Ieri abbiamo dovuto apprendere la notizia della morte di Ennio Morricone,
di cui sono da sempre un grande ammiratore, anche per la passione per l’avventura che sin dalla giovinezza mi caratterizza, e le sue colonne sonore hanno sorretto sfide e sogni di molti di noi. Ho avuto la fortuna di esser da tempo in relazione con la famiglia, la sorella Maria che frequenta la nostra sede nella Villa del Palco, e le due meravigliose nipoti Claudia e Livia che sono nostre volontarie. Tanti sono rimasti colpiti dalla dolcezza del suo necrologio, ma soprattutto dal fatto che lo abbia voluto preparare in prima persona. Era un grande personaggio, anche umanamente, ed era pronto a morire. Ed era pronto a mollare gli ormeggi poiché ha tanto amato, e di questo è impregnato il suo necrologio.
Albert Camus, tornato alla ribalta in questi tempi di “peste”, diceva che «un modo facile per conoscere una civiltà è scoprire come vi si lavora, come si ama e come si muore», lo possiamo applicare alla persona di Ennio. E ci può insegnare molto sul tema vita e morte così importante in questi tempi segnati dal Covid-19.
Qualcuno potrebbe domandarsi: come mai esistono persone che continuano a porsi domande insistenti sul senso della vita e quindi della morte? Non sarebbe più sano vivere senza porsi domande, e magari anche rimandando i quesiti fondamentali a cui forse non c’è nemmeno risposta?
Sebbene il dilemma sia atavico resta il fatto che la provocazione degli antichi saggi ha attraversato i secoli per tenere deste le coscienze.
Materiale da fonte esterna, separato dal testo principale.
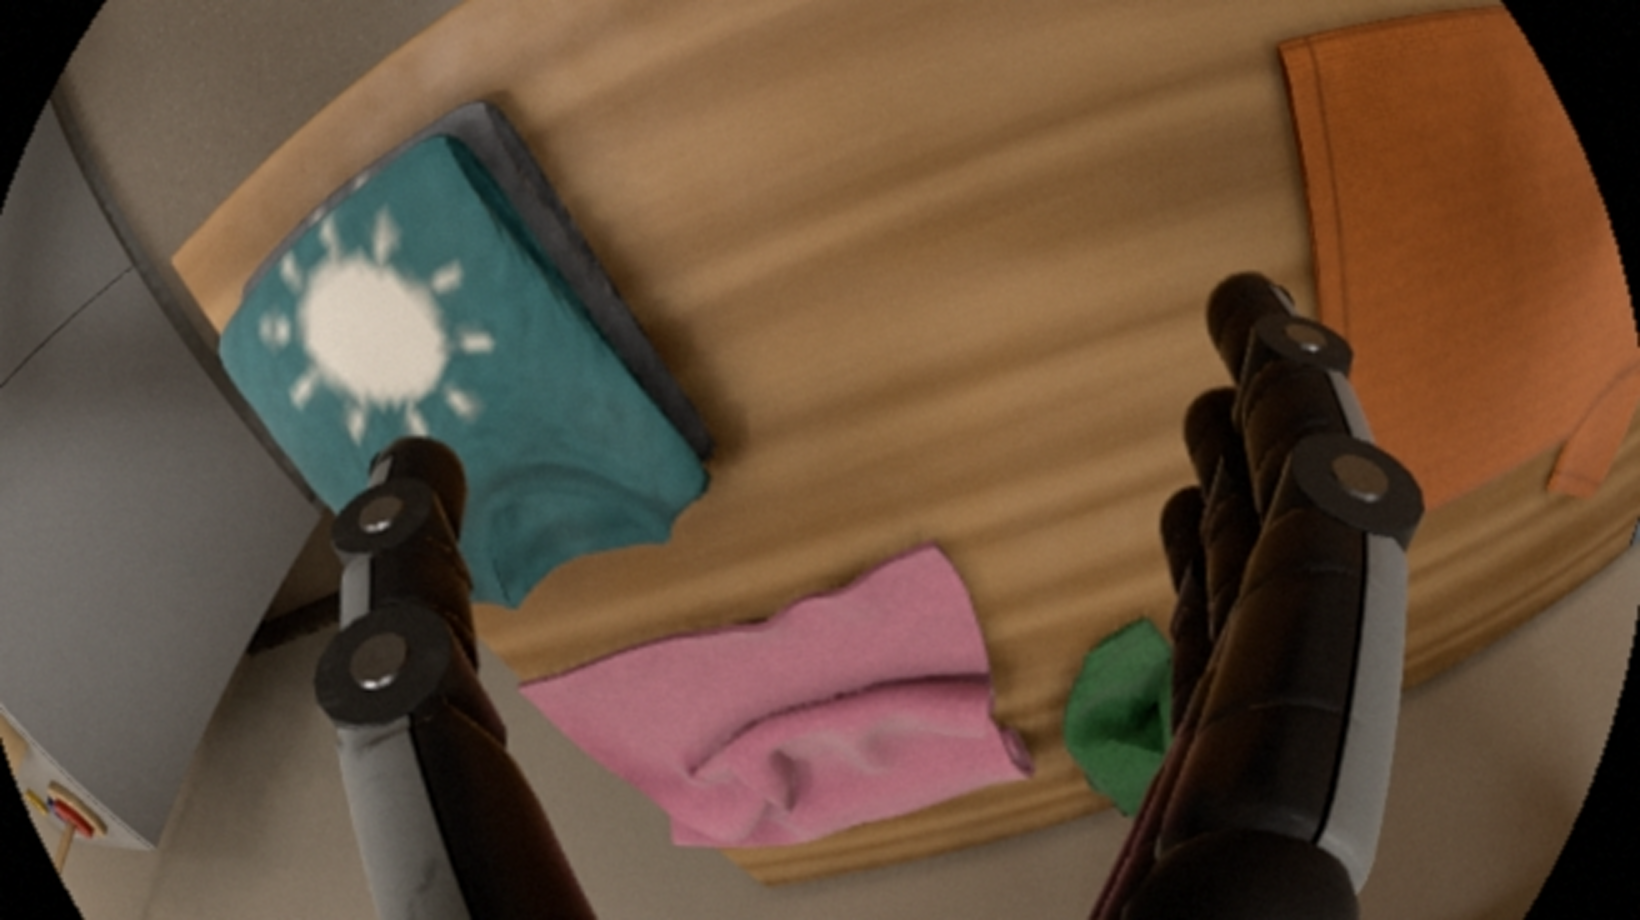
Tuttavia oggi troppo rari sono gli spiriti che credono ancora necessario il richiamo della morte per poter vivere appieno. E troppi invece coloro che adottano l’evitamento come strategia, ignari del fatto che tutti gli studi e l’esperienza sul campo confermano che otterranno l’opposto di quello che desiderano. Il rifiuto di affrontare la propria morte non garantisce che si viva meglio, lascia solo convivere con dei fantasmi. Cosa ci ha insegnato Ennio Morricone con la sua morte? Faccio rispondere ancora a Camus: «Chi non dà nulla non ha nulla. La più grande sventura non è non essere amato ma non amare». E l’amore con cui è vissuto impregna il suo necrologio.